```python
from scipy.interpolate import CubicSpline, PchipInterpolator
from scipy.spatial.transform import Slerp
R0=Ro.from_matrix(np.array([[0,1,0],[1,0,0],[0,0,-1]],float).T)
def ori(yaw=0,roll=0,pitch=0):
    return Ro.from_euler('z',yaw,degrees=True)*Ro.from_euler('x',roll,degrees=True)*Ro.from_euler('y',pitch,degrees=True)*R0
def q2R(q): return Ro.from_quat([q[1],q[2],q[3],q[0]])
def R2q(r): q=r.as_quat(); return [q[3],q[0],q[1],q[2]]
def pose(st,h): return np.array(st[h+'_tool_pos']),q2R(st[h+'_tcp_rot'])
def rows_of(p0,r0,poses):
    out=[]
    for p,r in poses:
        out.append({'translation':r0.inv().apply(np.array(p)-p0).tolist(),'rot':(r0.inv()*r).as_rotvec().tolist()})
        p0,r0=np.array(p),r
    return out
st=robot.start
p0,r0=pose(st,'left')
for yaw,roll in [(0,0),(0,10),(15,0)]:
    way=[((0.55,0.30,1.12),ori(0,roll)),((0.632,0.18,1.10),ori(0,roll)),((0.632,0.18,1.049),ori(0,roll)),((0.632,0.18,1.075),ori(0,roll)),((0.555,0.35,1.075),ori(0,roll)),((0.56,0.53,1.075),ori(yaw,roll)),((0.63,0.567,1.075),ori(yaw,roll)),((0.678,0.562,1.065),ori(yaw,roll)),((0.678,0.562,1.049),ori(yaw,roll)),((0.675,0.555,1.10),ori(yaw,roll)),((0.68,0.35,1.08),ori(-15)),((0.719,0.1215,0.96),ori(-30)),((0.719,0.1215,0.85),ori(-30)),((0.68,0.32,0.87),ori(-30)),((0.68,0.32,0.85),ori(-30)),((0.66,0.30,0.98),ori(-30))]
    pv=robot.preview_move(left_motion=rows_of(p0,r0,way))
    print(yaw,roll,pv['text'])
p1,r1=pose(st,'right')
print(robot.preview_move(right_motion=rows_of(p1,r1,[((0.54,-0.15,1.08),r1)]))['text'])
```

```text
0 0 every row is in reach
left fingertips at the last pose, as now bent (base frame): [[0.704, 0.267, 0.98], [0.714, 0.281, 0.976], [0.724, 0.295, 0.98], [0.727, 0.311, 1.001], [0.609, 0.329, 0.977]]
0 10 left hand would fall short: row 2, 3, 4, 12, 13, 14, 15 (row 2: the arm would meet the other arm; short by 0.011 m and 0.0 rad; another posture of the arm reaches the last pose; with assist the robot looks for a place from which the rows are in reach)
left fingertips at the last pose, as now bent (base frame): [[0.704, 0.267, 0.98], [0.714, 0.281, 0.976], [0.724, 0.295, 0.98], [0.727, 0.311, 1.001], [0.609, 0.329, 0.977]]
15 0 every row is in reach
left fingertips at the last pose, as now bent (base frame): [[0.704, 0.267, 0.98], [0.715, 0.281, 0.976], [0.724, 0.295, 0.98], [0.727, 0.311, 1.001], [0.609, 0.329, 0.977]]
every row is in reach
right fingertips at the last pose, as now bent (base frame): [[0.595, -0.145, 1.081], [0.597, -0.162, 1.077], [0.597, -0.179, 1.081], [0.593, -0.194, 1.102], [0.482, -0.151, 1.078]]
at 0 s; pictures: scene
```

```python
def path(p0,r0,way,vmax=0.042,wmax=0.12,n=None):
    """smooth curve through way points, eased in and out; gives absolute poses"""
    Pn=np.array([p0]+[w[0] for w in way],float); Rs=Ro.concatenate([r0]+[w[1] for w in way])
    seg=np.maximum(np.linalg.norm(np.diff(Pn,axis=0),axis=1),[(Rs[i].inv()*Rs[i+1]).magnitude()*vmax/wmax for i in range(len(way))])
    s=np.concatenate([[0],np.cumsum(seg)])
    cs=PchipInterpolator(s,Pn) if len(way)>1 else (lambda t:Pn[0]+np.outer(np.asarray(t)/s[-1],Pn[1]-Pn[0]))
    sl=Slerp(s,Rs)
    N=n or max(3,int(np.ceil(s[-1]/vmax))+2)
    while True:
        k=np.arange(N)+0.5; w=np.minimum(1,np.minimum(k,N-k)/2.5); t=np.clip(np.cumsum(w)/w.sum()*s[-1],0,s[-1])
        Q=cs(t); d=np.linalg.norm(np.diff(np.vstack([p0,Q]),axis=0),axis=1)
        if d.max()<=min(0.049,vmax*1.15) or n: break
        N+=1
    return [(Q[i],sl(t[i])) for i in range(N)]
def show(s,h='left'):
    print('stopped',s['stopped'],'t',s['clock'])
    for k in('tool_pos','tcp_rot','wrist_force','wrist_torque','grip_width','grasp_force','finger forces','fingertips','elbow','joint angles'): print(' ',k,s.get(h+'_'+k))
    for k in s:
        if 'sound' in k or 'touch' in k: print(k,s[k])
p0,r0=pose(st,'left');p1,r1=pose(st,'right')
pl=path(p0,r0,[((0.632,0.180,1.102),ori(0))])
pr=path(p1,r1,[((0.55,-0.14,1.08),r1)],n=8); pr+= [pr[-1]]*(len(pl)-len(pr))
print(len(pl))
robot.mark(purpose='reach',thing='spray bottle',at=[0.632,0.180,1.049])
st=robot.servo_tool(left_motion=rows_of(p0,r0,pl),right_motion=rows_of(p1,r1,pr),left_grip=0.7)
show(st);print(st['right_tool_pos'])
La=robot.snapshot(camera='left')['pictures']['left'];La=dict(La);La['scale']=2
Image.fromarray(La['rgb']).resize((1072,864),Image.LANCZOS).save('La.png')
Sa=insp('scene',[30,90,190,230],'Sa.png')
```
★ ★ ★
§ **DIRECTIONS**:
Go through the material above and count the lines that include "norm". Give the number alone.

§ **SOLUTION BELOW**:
2